И продолжает, помолчав:
— Все эти люди, эти больные, которых вы видели, бедны: им необходимо мясо, бульон, молоко. Какая чудовищная ирония рекомендовать это тем, у кого не хватает на самый дешевый черный хлеб! И так каждый день, везде, неукоснительно, неизбежно… Нищета усиливается, распространяется вширь, захватывая все: города, деревни, селения. Почти у всех больных, которых мы только что видели, туберкулез; это бич Андалусии. Есть нечего. Недоедание ведет к малокровию, малокровие влечет за собой чахотку. В Мадриде из ста больных умирает тридцать четыре; в Севилье больше; в селении, где я практикую, в Лебрихе, смертность превышает сорок процентов.

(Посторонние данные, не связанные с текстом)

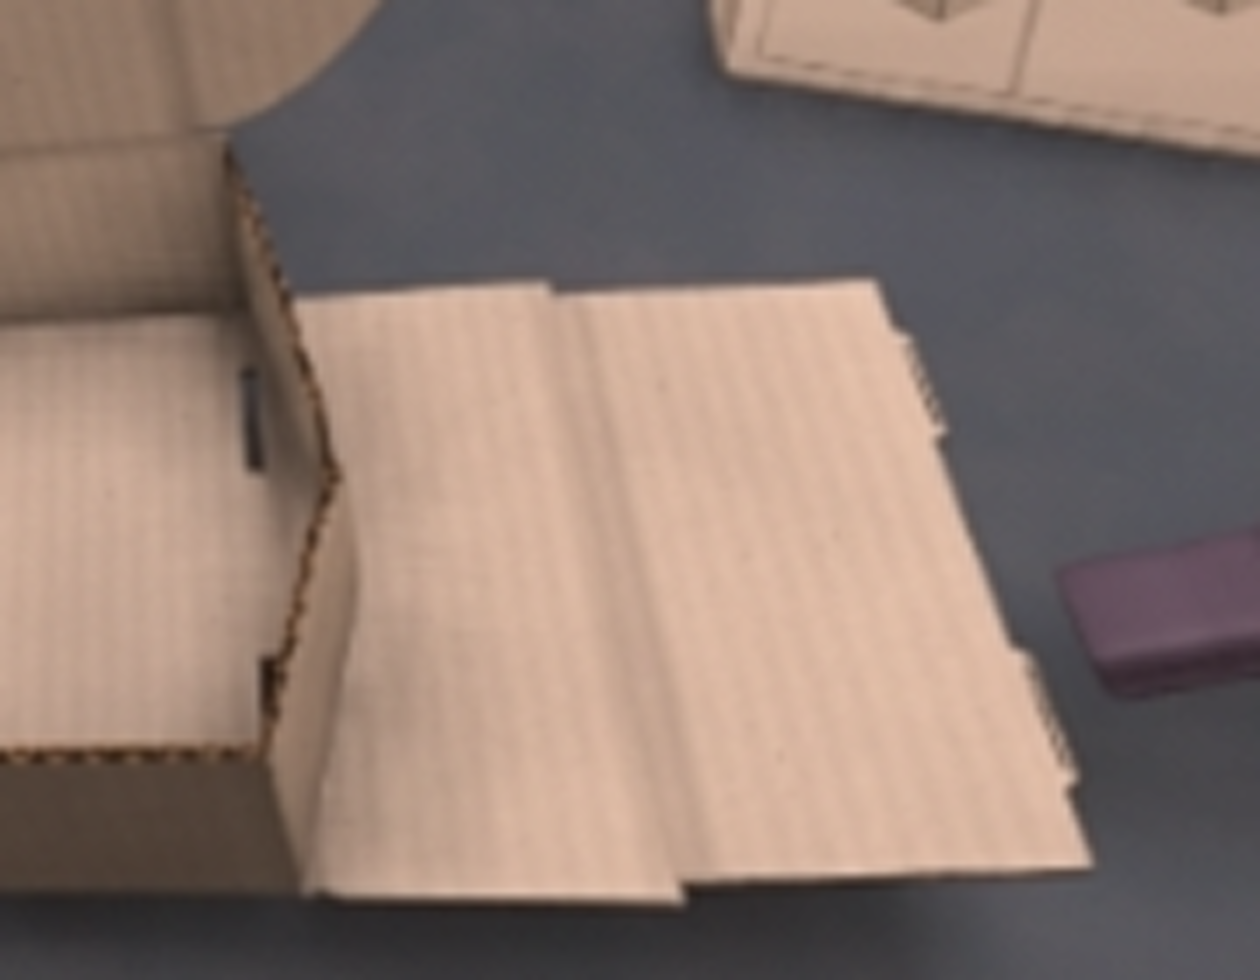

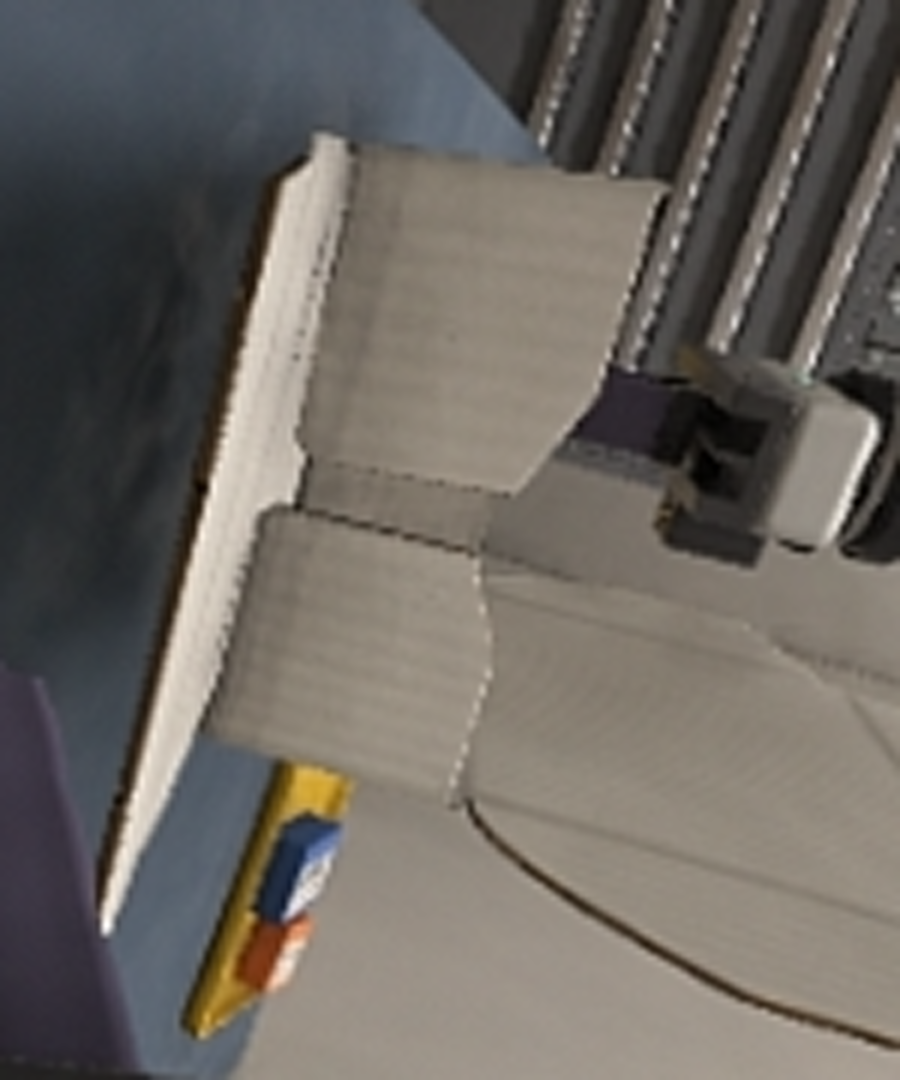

Продолжая прогулку, мы выходим за пределы города; перед нами расстилается засеянное поле, тускло-зеленое, безжизненное, местами пожелтевшее; на горизонте к сияющему небу над Гвадалквивиром поднимается туман.
— Я не знаю, — продолжает добрый доктор, — как, в конце концов, может быть решена эта проблема; ясно только, что так жить невозможно. Мы не живем, мы умираем. Я назвал вам среднюю цифру смертности в этом селении, а теперь расскажу об этом подробнее.
В 1899 году здесь умер 461 человек. Знаете, сколько из них от туберкулеза? 46, а более 161 от болезней пищеварительных органов, то есть из-за недостаточного или неправильного питания. В 1900 году на 450 смертей приходилось 44 от туберкулеза и 164 от других названных болезней.
В 1901 году цифры были 355, 38 и 82. 1902-й был самый ужасный год, потому что из 341 смерти 60 было от чахотки и 219 от истощения. И в 1903 году умерло 384 человека, из них 55 от туберкулеза и 133 от других уже названных болезней.
— Сеньор доктор, — обращаюсь я к дону Луису, — это чудовищно.
— Сеньор Асорин, — отвечает мне доктор, — такова действительность, которую мне приходится наблюдать каждый день. И к этой боли, нищете и смертям добавьте антагонизм рабочего и хозяина, который день ото дня растет, становится все ужаснее. Глубокая пропасть разделяет их: хозяин скупится и сбавляет поденную плату, рабочий трудится с неохотой, затягивая, насколько возможно, перерывы в работе. Часть земель обработана. Но огромные пространства остаются невозделанными, в то время как множество рабочих рук свободно. Помещики безвылазно сидят дома; они и знать не желают о работниках, не имеют с ними никаких отношений, не поддерживают связей. Ненависть этих затравленных, доведенных до отчаяния крестьян все нарастает. В 1903 году во время знаменитой забастовки в Лебрихе вся прислуга городка встала на сторону забастовщиков. Горничные, подстрекаемые и запуганные своими женихами, покинули хозяев; ушли также старухи, прослужившие здесь пятнадцать — двадцать лет; ушли и мамки, выкармливавшие хозяйских детей…
— То, что вы рассказываете, сеньор доктор, невероятно.